Heat shocked and dechorionated embryos were collected at 3dpf. To deyolk embryos, a borosilicate injection needle was used to mechanically disrupt yolks. Embryos were next washed in deyolking buffer without calcium (Link et al., 2006), spun at 300rcf and washed in wash buffer (110mM NaCl, 3.5mM KCl, 2.7mM CaCl2, 10mM Tris/Cl) containing Complete Mini protease inhibitor mixture (Roche Diagnostics). Deyolked embryos were lysed with modified LeMeer’s Lysis Buffer (50mM Tris pH 7.5, 150mM NaCl, 1mM EDTA, 1% IGEPAL, 0.1% sodium deoxycholate) supplemented with Complete Mini protease inhibitor cocktail (Lemeer et al., 2007) before being centrifuged at low speed and sonicated by a Sonic Dismembranator Model 300 (Fisher Scientific). Using manufacturer’s protocol, protein samples were gel electrophoresed using 4–12% Bis-Tris gel and transferred onto PVDF membrane (Invitrogen NuPage system). Blots were incubated 1:5000 anti-myc (abcam ab9106), followed by 1:5000 horse anti-mouse HRP secondary (Cell Signaling Technology 7076). Blots were imaged via the Super Signal West Femto visualization system (Life Sciences) on an ImageQuant LAS4000 machine (GE Life Sciences). Following imaging of myc antibody labeling, blots were stripped for 15 minutes in Restore Western Blot Stripping Buffer (Thermo Scientific 21059) and reprobed with 1:5000 anti-actin (calbiochem cp01).
Embryos were fixed in 4% paraformaldehyde overnight at 4°C, sucrose-protected, and embedded in OCT tissue-freezing medium (TBS, Inc.) before being sectioned at 14µm on a Leica CM1850 crysotat. Sections were rehydrated in 1XPBS for 5 minutes, and blocked in 5% normal goat serum in PBS for 2 hours at room temperature. Sections were stained with 1:500 TOPRO or 1:500 DAPI (Life Technologies) for 9 minutes at room temperature, washed 3× with PBS, and mounted with Vectashield (Vector Laboratories). Images were obtained with a 63× objective on a Leica SP5 confocal microscope. Antibodies used in this study include Rac1 (Milipore, 05-389) and myc (Abcam, ab9106). Phalloidin (Thermo Fisher, A22284) was used at a 1:33 dilution.

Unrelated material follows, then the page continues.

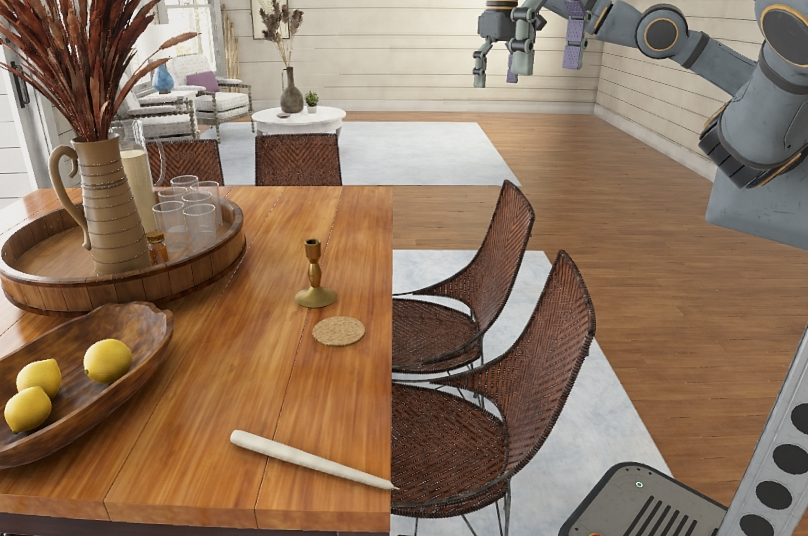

We thank members of the Gross lab and Dr. Steve Ekker for helpful comments and suggestions on this work, Ryoko Minowa for fish maintenance and Phil Anselmo and Nick Cave for technical assistance. This work was supported by NIH RO1 EY18005 to JMG, NIH CORE Grant P30 EY08098 to the Department of Ophthalmology at the University of Pittsburgh School of Medicine and a Knights Templar Pediatric Ophthalmology Fellowship to EM. Zebrafish were obtained from ZIRC, which is supported by NIH-NCRR Grant P40 RR012546. We acknowledge additional support from the Eye and Ear Foundation of Pittsburgh and from an unrestricted grant from Research to Prevent Blindness, New York, NY.